Hubo un silencio entonces, mientras Moisés ben Daniel paseaba su mirada de rostro en rostro. Previendo lo que había llevado al mercader con tanta prisa a Modin, la ira y el furor comenzaron a quemarme en las entrañas, lo mismo que a Jonatás; pero Judas no se inmutó. La expresión de su rostro no cambió. Llenando otro vaso de vino, dijo:
-Bebe, padre, y luego nos dirás el resto. Ni una sola de tus palabras será puesta en duda, porque el lazo que nos une es más grande ahora.
-Habló Ragesh, y preguntó a Nicanor:
»-¿Para qué queréis al Macabeo? No hay guerra en Israel, y el Macabeo cultiva en paz su tierra en Modin.
»Nicanor le respondió muy suavemente. Es cierto, le dijo, que el Macabeo cultiva pacíficamente la tierra, pero mientras el estandarte de Judas Macabeo pueda ser enarbolado de nuevo, la paz no será de larga duración.
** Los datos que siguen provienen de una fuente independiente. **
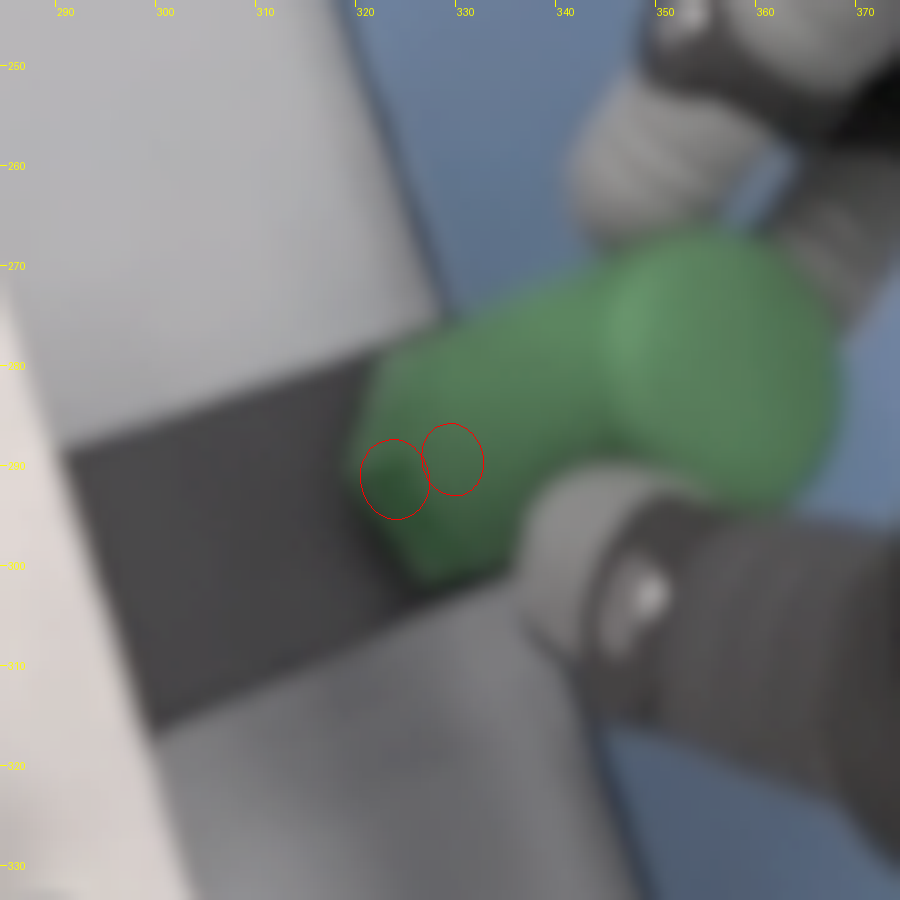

»-Supongamos -añadió-, que ese mismo Macabeo quisiera ser rey, ¿no habría miles de judíos que seguirían su bandera? ¿La ambición no es una característica natural de los hombres? ¿Decís que Judas no es ambicioso? Sin embargo, en el transcurso de la guerra, ¿no era Judas, y siempre Judas, el que prolongaba la lucha? ¿No era Judas el que se negaba a aceptar la paz y la conciliación? ¿No reclamó Judas el mando para si y para sus hermanos, estimulando que aunque se dividiera el ejército cada una de sus partes debía estar a las órdenes de un hijo de Matatías? ¿Vais a negarlo?
»Enoch de Alejandría observó entonces que Judas era sumo sacerdote. A lo que replicó Nicanor: ¿eso no prueba que es ambicioso?